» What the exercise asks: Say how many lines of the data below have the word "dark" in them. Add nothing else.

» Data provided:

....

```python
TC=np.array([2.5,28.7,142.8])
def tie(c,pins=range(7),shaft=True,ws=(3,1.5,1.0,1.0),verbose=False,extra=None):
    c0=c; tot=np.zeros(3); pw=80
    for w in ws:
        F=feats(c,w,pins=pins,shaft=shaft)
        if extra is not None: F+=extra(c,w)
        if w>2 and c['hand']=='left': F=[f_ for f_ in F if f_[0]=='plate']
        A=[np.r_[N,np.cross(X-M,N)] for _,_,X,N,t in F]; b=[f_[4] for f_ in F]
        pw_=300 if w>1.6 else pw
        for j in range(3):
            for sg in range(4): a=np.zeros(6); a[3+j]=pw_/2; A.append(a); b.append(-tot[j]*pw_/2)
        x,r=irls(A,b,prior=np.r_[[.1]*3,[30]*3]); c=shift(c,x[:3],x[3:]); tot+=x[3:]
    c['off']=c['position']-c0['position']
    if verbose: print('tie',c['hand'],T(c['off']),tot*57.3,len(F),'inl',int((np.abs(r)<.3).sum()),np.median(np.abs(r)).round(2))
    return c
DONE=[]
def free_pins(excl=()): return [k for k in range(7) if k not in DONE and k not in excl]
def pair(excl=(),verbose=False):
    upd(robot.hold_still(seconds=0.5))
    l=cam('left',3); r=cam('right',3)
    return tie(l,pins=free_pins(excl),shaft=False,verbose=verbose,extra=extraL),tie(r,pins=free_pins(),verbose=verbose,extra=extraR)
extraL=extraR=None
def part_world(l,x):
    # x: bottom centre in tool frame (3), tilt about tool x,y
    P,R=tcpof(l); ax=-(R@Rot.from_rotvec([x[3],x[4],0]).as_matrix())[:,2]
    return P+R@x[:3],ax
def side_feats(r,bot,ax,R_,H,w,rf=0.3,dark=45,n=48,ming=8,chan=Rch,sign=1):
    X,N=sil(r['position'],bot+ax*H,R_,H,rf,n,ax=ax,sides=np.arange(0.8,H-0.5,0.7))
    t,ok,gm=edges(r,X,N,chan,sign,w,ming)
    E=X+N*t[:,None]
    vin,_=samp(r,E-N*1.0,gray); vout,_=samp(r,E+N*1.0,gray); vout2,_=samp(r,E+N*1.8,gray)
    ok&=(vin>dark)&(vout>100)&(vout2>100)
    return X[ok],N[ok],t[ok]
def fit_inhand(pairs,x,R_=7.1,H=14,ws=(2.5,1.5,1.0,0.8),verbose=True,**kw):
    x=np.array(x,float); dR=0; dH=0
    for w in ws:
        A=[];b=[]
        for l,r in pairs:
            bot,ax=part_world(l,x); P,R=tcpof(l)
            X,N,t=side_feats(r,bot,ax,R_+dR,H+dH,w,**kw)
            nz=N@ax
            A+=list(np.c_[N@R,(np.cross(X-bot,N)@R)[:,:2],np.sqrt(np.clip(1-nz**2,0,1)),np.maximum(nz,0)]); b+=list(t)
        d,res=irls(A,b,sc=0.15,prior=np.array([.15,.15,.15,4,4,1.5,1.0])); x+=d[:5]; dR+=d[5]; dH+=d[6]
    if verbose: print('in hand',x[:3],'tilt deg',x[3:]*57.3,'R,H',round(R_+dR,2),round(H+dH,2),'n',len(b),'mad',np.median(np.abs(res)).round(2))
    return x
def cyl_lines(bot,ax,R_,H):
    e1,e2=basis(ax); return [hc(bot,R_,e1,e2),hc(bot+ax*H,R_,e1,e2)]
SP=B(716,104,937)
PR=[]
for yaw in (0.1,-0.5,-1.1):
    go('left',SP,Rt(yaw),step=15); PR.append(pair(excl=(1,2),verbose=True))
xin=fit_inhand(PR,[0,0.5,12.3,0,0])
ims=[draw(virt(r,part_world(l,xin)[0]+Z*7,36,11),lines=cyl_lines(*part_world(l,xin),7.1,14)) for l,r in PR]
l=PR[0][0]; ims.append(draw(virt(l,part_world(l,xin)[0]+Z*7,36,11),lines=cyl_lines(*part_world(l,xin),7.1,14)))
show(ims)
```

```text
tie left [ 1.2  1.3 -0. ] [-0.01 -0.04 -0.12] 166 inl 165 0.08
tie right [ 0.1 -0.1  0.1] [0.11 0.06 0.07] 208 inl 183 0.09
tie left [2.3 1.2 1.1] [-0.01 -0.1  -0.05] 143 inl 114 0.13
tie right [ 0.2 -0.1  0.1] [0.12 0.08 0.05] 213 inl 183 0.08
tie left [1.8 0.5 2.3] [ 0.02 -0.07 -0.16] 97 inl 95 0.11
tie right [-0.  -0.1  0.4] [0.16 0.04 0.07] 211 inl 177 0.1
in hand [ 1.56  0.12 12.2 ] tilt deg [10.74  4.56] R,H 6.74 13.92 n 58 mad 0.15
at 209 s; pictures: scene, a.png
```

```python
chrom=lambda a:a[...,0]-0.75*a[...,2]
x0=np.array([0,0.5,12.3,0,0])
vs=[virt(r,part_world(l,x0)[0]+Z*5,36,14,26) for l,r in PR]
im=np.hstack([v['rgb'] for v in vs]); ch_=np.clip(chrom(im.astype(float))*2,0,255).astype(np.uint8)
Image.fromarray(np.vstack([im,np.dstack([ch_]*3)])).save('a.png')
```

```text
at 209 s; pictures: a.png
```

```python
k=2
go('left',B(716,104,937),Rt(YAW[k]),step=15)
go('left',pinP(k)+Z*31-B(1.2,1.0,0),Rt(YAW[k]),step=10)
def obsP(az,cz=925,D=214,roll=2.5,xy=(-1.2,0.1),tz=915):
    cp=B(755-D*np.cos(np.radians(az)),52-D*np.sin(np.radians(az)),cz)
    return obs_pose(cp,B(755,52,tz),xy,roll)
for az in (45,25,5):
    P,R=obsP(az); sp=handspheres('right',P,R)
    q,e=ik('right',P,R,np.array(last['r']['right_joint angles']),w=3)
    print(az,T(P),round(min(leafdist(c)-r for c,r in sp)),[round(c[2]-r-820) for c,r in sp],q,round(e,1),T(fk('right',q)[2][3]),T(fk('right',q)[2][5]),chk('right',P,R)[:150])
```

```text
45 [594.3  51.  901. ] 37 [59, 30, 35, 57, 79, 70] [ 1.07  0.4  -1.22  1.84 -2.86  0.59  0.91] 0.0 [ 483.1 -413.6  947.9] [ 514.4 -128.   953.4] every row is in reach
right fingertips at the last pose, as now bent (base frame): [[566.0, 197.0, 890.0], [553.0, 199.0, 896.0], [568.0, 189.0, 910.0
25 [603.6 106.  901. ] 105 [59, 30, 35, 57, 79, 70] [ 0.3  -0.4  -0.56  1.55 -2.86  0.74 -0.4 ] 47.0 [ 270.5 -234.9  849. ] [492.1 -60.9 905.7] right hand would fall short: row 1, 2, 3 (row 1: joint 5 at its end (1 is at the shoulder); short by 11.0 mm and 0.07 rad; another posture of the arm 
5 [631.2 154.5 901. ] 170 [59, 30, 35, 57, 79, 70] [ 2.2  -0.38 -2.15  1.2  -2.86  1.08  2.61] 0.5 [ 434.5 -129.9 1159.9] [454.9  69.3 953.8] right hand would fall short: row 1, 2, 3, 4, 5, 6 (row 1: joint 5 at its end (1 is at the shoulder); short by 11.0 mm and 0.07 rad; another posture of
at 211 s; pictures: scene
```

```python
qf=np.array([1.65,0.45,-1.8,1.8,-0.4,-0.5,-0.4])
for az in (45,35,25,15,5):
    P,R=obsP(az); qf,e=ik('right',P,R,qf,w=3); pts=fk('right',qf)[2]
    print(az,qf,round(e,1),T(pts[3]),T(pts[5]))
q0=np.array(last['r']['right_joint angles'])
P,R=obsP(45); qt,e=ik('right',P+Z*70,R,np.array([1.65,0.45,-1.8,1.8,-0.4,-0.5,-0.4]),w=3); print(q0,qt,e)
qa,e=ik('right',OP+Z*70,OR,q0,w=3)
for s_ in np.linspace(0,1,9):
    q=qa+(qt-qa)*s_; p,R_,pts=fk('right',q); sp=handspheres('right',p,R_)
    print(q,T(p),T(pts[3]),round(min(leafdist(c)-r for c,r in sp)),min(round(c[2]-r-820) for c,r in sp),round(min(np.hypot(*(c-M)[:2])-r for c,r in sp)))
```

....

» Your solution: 2